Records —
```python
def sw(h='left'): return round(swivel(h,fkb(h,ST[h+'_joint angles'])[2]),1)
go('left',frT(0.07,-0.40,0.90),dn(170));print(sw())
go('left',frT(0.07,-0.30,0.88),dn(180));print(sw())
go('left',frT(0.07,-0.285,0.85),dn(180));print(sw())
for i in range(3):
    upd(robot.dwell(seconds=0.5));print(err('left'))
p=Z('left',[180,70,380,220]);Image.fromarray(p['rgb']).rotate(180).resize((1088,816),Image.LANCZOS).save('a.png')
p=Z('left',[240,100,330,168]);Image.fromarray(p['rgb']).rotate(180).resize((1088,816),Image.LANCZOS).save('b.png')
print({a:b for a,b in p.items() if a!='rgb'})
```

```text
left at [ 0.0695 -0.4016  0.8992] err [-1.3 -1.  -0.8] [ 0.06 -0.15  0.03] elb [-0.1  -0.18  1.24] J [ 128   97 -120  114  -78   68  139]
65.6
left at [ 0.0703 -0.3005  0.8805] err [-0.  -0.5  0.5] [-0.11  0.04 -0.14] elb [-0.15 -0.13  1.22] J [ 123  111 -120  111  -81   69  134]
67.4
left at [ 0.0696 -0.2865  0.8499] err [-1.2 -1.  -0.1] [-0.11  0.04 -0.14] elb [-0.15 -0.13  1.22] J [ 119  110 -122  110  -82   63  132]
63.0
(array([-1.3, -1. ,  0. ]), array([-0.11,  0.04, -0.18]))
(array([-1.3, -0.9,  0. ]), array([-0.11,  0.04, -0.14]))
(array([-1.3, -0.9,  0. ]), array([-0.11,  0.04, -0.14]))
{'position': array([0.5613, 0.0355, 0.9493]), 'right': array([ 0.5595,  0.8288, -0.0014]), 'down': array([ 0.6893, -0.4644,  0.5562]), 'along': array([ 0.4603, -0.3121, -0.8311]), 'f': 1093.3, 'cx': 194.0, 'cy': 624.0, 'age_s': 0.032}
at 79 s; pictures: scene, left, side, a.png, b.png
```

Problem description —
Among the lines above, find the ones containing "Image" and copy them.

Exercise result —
p=Z('left',[180,70,380,220]);Image.fromarray(p['rgb']).rotate(180).resize((1088,816),Image.LANCZOS).save('a.png')
p=Z('left',[240,100,330,168]);Image.fromarray(p['rgb']).rotate(180).resize((1088,816),Image.LANCZOS).save('b.png')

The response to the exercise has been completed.